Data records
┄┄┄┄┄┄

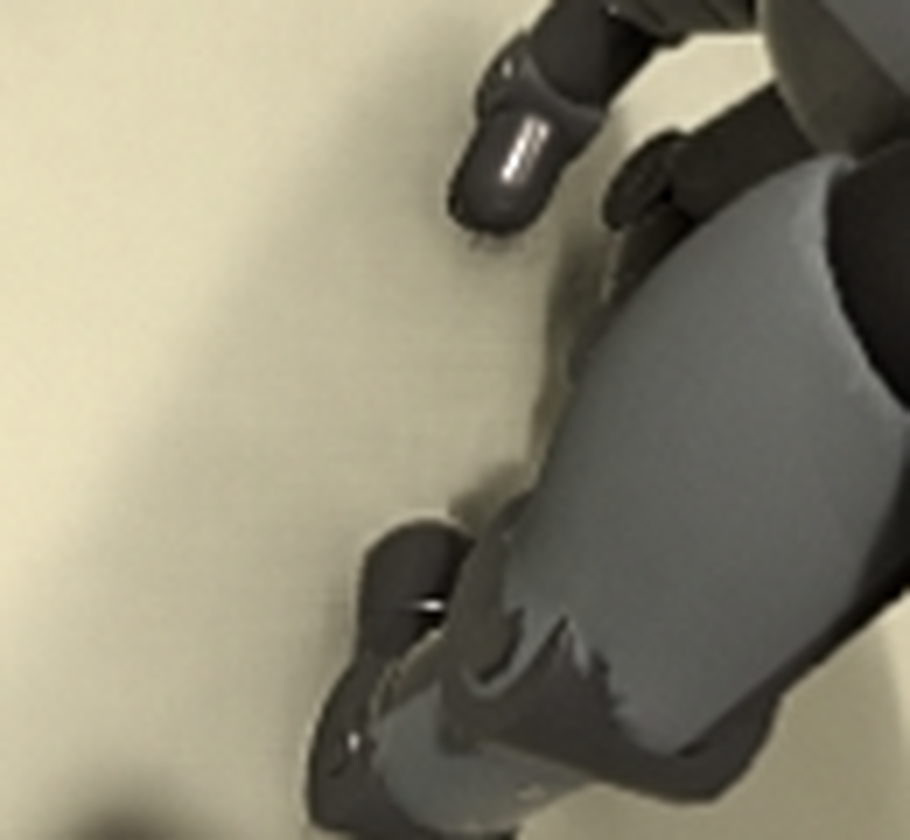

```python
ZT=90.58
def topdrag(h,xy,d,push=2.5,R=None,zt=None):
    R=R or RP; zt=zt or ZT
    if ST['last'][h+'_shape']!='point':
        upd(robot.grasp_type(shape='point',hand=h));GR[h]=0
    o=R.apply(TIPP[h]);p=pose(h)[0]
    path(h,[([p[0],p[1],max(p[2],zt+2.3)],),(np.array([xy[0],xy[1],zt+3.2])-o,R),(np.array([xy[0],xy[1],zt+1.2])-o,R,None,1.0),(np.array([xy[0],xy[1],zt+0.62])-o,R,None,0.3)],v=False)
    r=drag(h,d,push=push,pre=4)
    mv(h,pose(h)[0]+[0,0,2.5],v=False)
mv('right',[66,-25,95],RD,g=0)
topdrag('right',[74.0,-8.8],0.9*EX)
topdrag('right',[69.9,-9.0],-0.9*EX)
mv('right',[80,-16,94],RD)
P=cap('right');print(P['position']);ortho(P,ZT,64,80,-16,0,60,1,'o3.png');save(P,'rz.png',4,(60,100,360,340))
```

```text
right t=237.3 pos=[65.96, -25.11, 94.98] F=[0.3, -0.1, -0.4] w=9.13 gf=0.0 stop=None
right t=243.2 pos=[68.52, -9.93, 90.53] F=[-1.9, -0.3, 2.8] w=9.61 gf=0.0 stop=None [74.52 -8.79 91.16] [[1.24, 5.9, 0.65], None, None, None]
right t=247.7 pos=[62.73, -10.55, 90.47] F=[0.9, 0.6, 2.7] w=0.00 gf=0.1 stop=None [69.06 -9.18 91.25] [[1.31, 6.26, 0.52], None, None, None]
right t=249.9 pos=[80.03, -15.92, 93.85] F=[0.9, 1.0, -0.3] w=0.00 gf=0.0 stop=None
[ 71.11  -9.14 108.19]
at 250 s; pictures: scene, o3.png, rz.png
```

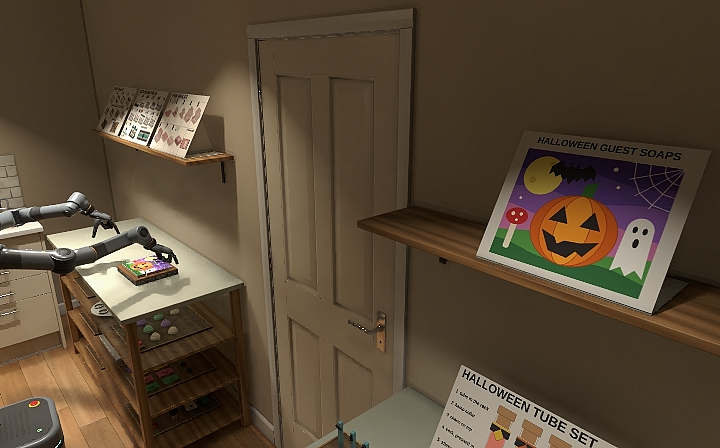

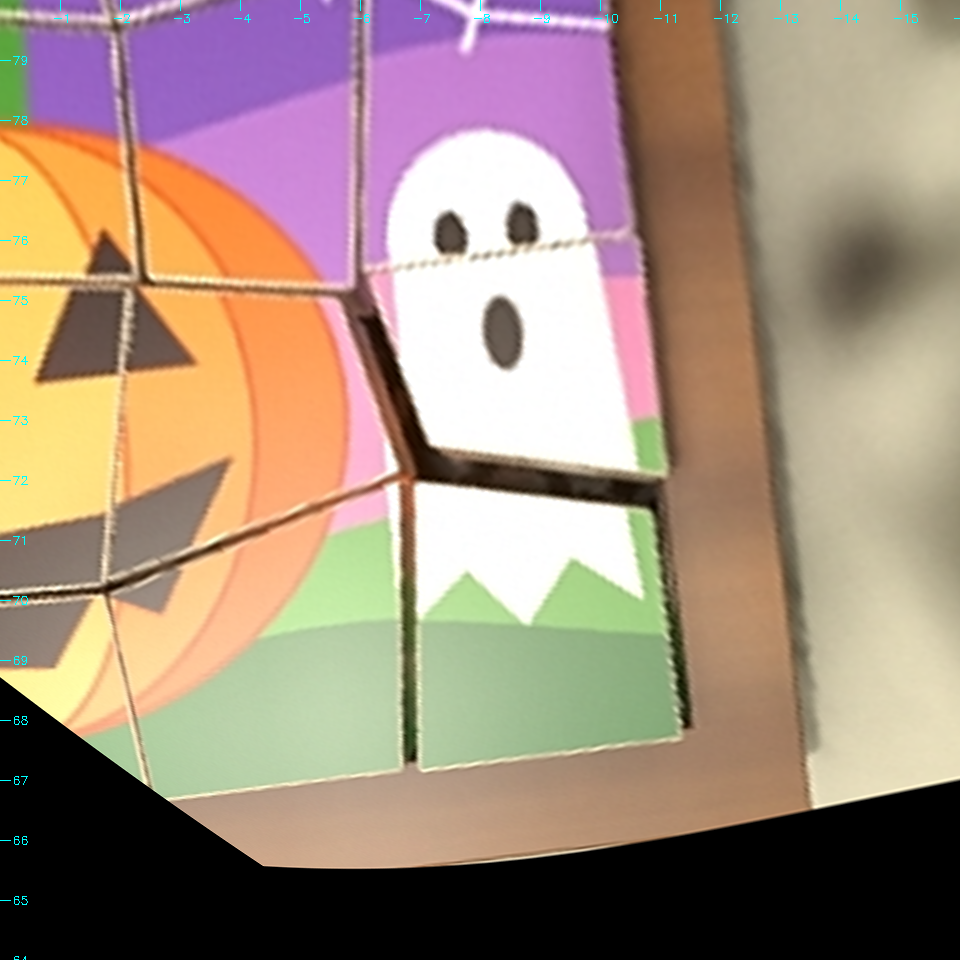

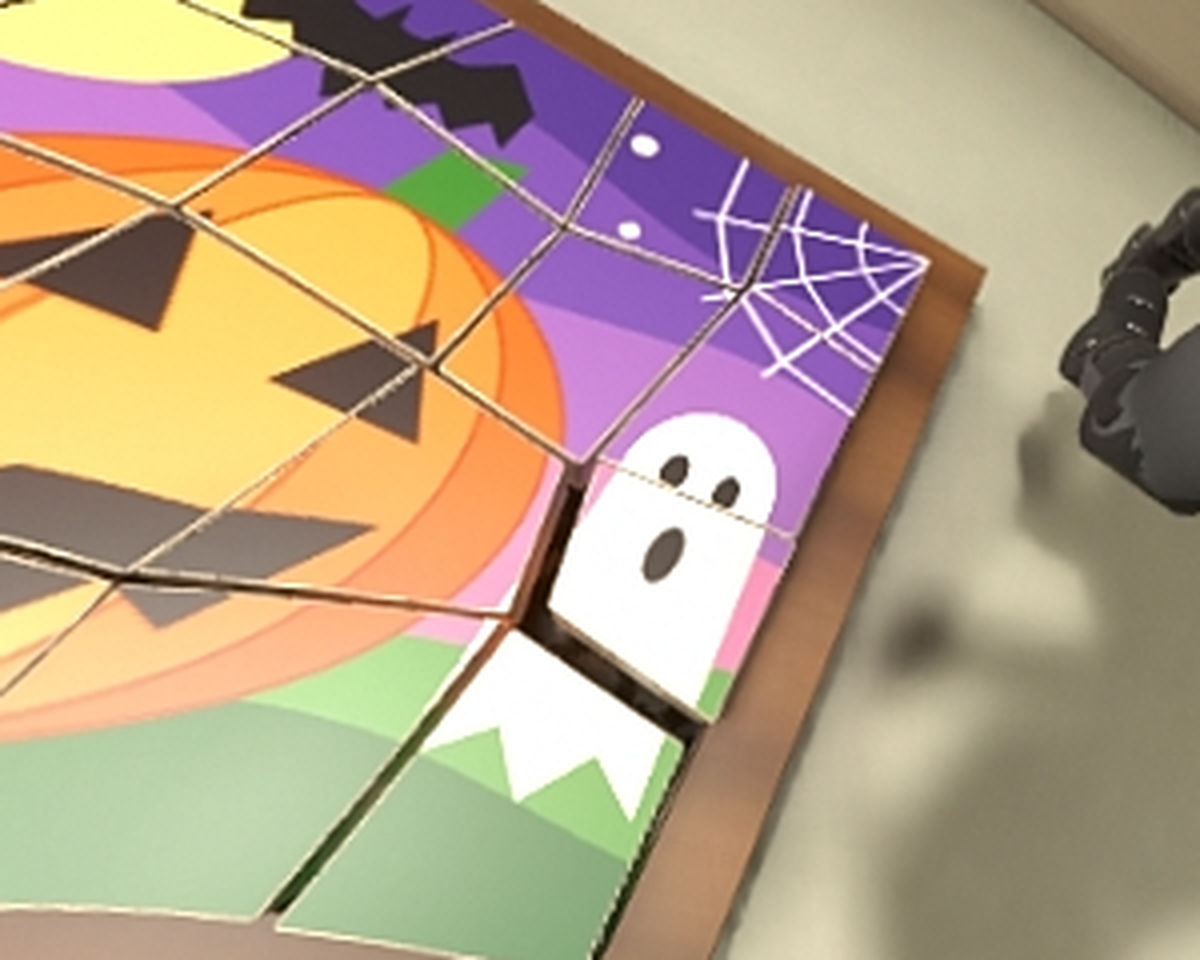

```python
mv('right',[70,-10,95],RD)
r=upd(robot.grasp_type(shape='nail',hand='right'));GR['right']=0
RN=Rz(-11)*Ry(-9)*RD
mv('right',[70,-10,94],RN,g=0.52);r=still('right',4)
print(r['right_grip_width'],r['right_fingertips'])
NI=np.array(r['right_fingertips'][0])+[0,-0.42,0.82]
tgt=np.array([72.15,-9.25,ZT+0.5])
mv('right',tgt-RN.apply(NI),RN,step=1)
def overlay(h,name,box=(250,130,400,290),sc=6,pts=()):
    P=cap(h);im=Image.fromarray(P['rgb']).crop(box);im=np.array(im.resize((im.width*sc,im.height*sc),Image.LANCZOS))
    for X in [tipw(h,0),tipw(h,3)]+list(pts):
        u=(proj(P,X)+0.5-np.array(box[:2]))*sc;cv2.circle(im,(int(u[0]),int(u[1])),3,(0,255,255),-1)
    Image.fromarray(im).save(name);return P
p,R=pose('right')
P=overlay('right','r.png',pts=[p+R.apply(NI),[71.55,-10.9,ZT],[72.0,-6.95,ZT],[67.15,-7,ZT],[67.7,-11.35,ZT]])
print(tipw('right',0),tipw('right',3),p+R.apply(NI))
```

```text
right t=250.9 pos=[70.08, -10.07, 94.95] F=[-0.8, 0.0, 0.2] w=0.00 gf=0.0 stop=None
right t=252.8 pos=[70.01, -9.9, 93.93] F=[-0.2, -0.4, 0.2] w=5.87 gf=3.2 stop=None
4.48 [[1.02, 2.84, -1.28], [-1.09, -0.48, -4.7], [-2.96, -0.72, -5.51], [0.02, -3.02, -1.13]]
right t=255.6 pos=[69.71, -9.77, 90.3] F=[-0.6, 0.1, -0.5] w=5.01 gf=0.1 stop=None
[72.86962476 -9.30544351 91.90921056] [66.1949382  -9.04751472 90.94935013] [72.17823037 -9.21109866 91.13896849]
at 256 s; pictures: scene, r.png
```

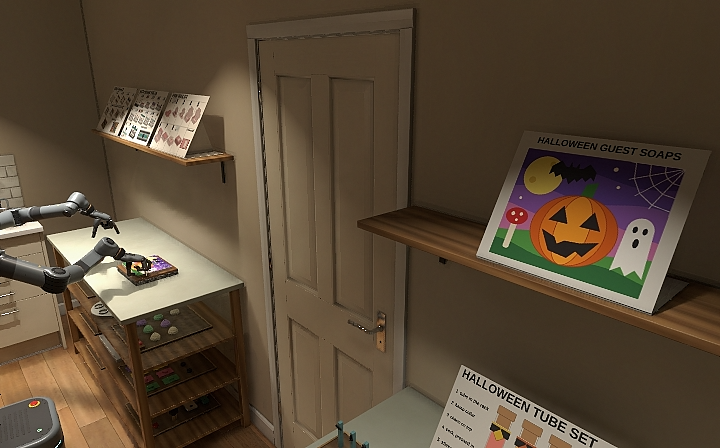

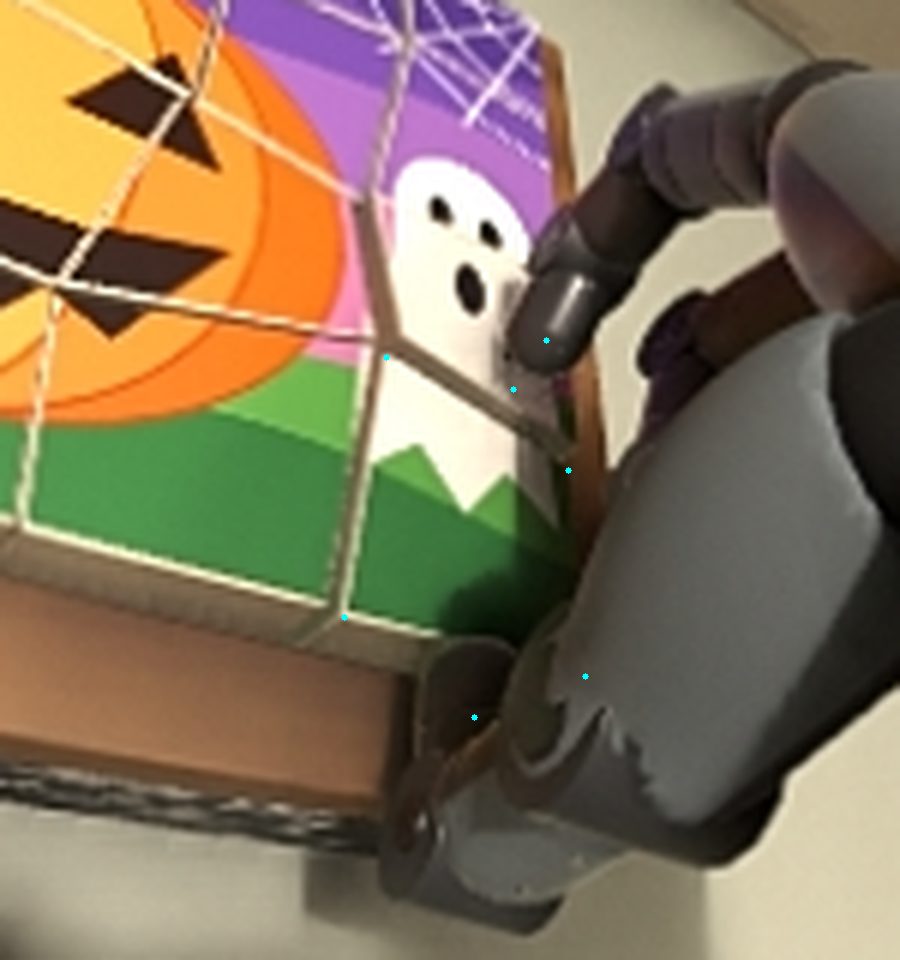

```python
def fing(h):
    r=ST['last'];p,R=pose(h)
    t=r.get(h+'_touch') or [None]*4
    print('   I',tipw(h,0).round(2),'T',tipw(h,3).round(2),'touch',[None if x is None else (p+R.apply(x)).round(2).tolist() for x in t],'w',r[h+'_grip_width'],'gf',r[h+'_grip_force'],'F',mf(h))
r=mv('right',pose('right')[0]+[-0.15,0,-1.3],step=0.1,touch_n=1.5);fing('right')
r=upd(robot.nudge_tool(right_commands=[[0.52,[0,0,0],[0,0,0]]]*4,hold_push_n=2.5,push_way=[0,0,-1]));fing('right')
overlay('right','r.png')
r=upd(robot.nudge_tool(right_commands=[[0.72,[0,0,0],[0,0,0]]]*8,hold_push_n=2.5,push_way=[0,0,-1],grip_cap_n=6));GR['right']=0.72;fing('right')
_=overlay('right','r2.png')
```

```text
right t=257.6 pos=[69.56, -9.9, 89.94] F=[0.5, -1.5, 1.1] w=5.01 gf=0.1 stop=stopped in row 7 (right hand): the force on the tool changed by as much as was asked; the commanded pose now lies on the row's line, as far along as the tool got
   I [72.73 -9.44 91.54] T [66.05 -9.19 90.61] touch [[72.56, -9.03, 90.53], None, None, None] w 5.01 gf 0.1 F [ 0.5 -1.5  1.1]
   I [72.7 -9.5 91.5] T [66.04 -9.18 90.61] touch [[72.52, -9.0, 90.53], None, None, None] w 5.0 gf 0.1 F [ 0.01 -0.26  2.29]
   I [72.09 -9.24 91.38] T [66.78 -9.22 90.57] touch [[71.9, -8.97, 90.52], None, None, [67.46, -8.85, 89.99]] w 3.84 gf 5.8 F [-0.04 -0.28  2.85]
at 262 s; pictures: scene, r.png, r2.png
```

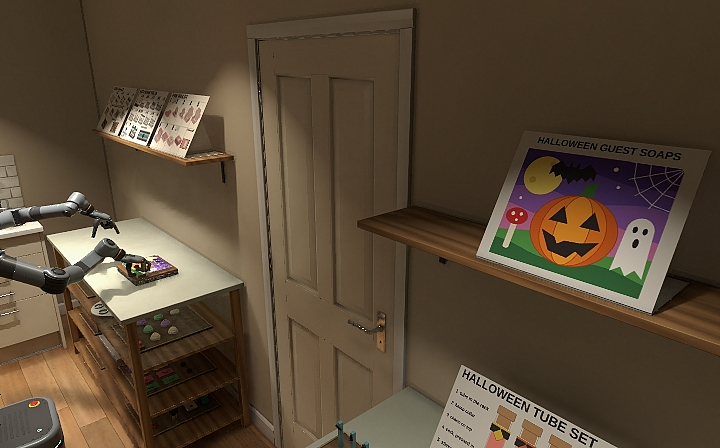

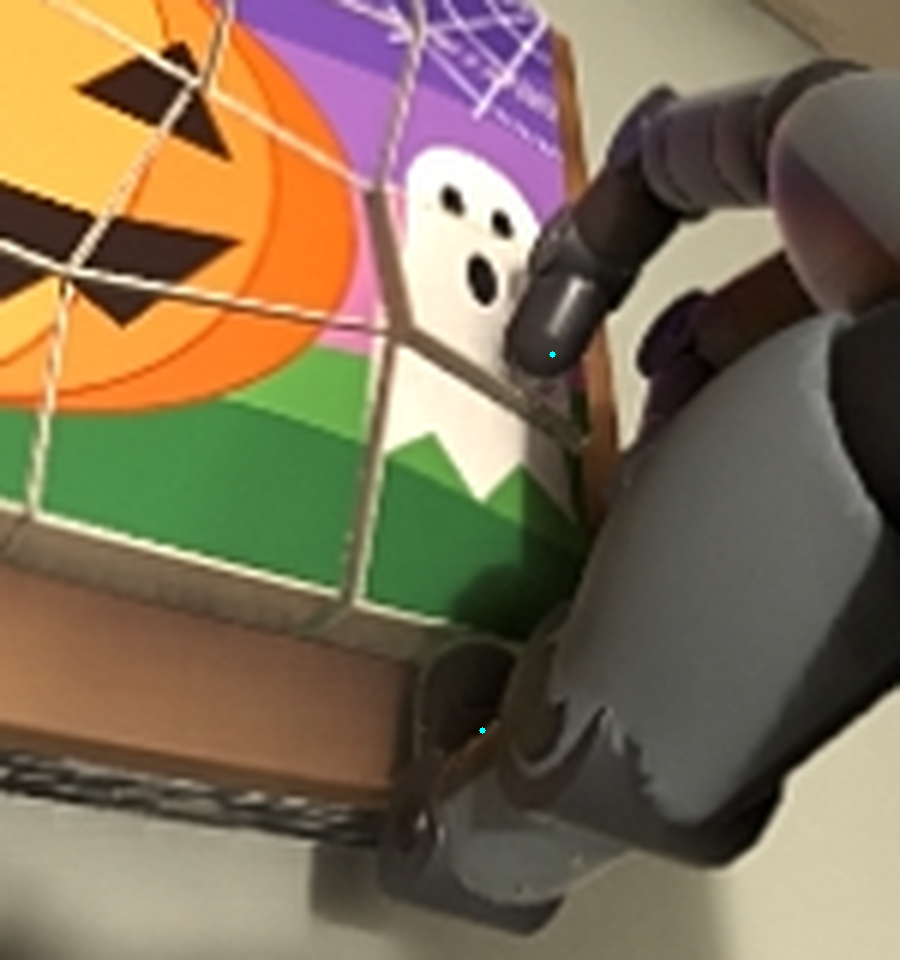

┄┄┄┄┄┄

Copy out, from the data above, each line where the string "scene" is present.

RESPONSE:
at 250 s; pictures: scene, o3.png, rz.png
at 256 s; pictures: scene, r.png
at 262 s; pictures: scene, r.png, r2.png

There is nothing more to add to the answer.